Esse cenário justifica a propositura do Projeto de Lei, manifestamente inconstitucional, que visa proibir o reconhecimento do casamento civil entre pessoas do mesmo sexo no Brasil.

2 DA CONSTITUIÇÃO CIDADÃ

É possível citar mais de um princípio constitucional que assegure o direito de casamento civil a casais homoafetivos, tais como: igualdade, dignidade da pessoa humana e liberdade. O princípio da igualdade, no artigo 5º, caput, da Constituição Federal, estabelece:

“Todos são iguais perante a lei, sem distinção de qualquer natureza, garantindo-se aos brasileiros e aos estrangeiros residentes no País a inviolabilidade do direito à vida, à liberdade, à igualdade, à segurança e à propriedade.” (Brasil, 1988).

É importante ressaltar que a igualdade não se restringe apenas ao conceito formal, mas também abrange a ideia de igualdade material, que trata de forma igual os iguais e de forma desigual os desiguais. Nesse sentido, mesmo que o texto formal fosse aplicado de forma eficaz, ainda seria necessário implementar políticas públicas para assegurar a igualdade material, proporcionando paridade de armas a esses cidadãos discriminados pela sociedade. A igualdade material busca assegurar que todos tenham as mesmas oportunidades e condições de exercício de seus direitos, eliminando desigualdades fáticas.

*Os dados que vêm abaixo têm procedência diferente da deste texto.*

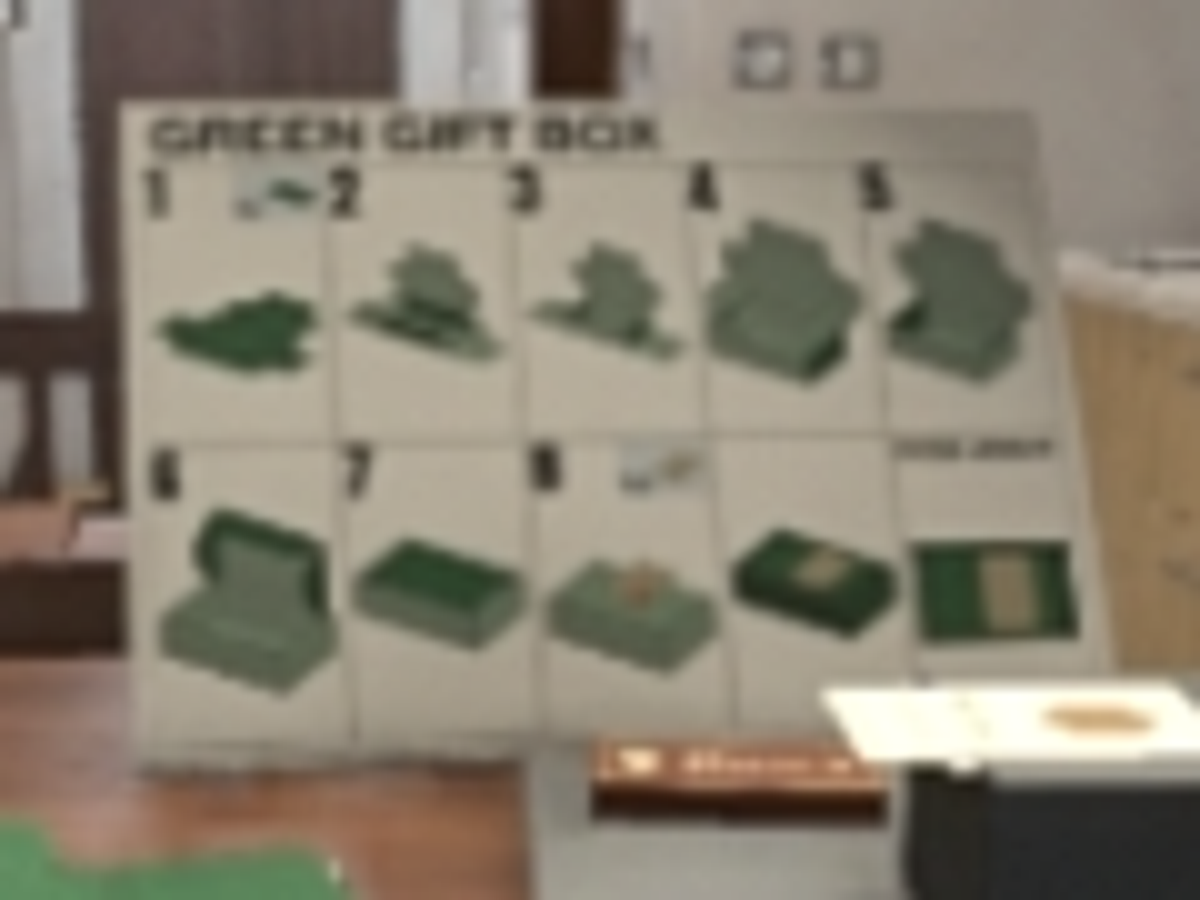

Já o princípio da dignidade da pessoa humana, no artigo 1º, inciso III, da Constituição Federal, dispõe que, mais do que um direito à vida, a pessoa tem direito a uma existência digna, respeitosa e honrosa.

No Brasil atual, pessoas homossexuais são “cidadãos de papel”, termo utilizado por Gilberto Dimenstein para conceituar aqueles que possuem direitos apenas no papel, direitos adquiridos, mas não usufruídos.

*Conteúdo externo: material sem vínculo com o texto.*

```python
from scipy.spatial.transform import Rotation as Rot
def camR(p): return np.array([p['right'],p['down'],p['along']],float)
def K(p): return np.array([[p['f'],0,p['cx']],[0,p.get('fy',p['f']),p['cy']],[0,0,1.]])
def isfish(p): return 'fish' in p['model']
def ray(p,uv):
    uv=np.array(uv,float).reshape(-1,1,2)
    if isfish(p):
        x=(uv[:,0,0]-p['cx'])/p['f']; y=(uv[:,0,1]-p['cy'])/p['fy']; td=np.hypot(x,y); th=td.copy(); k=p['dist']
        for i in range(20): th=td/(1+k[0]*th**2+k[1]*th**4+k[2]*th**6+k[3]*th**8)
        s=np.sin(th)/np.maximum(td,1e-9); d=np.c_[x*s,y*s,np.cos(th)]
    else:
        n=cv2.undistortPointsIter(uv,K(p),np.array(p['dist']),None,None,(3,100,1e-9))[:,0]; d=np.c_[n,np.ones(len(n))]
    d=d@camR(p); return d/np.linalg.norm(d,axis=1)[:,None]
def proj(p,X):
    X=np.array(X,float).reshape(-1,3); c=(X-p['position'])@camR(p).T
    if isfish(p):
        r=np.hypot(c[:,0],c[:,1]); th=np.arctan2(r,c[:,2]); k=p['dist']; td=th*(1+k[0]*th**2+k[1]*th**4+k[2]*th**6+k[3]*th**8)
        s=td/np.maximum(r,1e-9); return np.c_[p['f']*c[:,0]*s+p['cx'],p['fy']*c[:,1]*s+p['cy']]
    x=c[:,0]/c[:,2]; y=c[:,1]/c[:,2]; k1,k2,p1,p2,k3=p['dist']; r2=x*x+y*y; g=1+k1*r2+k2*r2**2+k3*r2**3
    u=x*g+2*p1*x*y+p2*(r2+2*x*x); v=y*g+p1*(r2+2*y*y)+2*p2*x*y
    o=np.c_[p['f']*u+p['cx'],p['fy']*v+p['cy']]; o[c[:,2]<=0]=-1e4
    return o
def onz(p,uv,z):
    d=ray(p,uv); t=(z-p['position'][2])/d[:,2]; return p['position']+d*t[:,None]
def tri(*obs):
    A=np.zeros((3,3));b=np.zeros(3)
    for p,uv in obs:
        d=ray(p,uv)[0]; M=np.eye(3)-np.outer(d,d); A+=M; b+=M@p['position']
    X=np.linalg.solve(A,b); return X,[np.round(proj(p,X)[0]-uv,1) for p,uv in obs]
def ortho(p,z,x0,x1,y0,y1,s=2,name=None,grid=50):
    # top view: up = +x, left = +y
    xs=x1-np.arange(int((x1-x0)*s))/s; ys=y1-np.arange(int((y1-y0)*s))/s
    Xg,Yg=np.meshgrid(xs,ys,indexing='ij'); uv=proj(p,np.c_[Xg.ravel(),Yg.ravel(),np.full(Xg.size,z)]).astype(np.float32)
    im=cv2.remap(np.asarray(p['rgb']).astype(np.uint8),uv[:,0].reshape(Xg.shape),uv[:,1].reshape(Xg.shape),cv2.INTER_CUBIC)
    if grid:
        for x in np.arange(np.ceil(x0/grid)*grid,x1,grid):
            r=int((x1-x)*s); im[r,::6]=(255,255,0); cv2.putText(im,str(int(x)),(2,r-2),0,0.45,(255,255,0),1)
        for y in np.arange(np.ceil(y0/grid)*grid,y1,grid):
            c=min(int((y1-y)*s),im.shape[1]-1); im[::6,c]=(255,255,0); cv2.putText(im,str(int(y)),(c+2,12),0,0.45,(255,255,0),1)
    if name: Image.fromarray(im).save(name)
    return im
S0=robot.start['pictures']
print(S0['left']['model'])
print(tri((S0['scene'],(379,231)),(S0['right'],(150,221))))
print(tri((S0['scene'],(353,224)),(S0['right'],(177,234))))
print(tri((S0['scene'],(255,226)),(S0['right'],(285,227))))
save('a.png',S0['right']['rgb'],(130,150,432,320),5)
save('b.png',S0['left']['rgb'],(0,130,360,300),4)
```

Ainda, o princípio da liberdade, se estende além da simples liberdade de ir e vir, abarcando também a liberdade de escolhas, expressão, manifestação e pensamento. No contexto das relações afetivas e familiares, esse princípio é crucial para garantir que cada indivíduo tenha a liberdade de escolher seu parceiro e de viver sua afetividade de maneira plena, sem imposições ou discriminações. No mais, a liberdade de escolha está intimamente relacionada ao direito de cada pessoa decidir com quem deseja compartilhar sua vida, sem que essa decisão seja cerceada por normas que discriminam com base na orientação sexual.

Além disso, é importante ressaltar o disposto no artigo 5º, X, da CRFB/88, que assegura a inviolabilidade da intimidade, da vida privada, da honra e da imagem das pessoas.

Ademais, esses direitos estão previstos no rol de garantias individuais da Carta Magna e, conforme o artigo 60, § 4º, inciso IV, da CRFB/88, não podem ser modificados por emenda que vise sua abolição ou restrição, sendo, portanto, cláusulas pétreas.

3 LEGISLAÇÃO E IMPLEMENTAÇÃO

A história da legislação brasileira sobre o casamento homoafetivo é caracterizada por diversas lutas e avanços significativos ao longo dos anos. Nos anos 1990 e 2000, as discussões sobre o reconhecimento das uniões homoafetivas começaram a ganhar força, com iniciativas como o projeto de lei apresentado pela deputada Marta Suplicy em 1995, que visava regulamentar a união civil entre pessoas do mesmo sexo, mas que não avançou no Congresso.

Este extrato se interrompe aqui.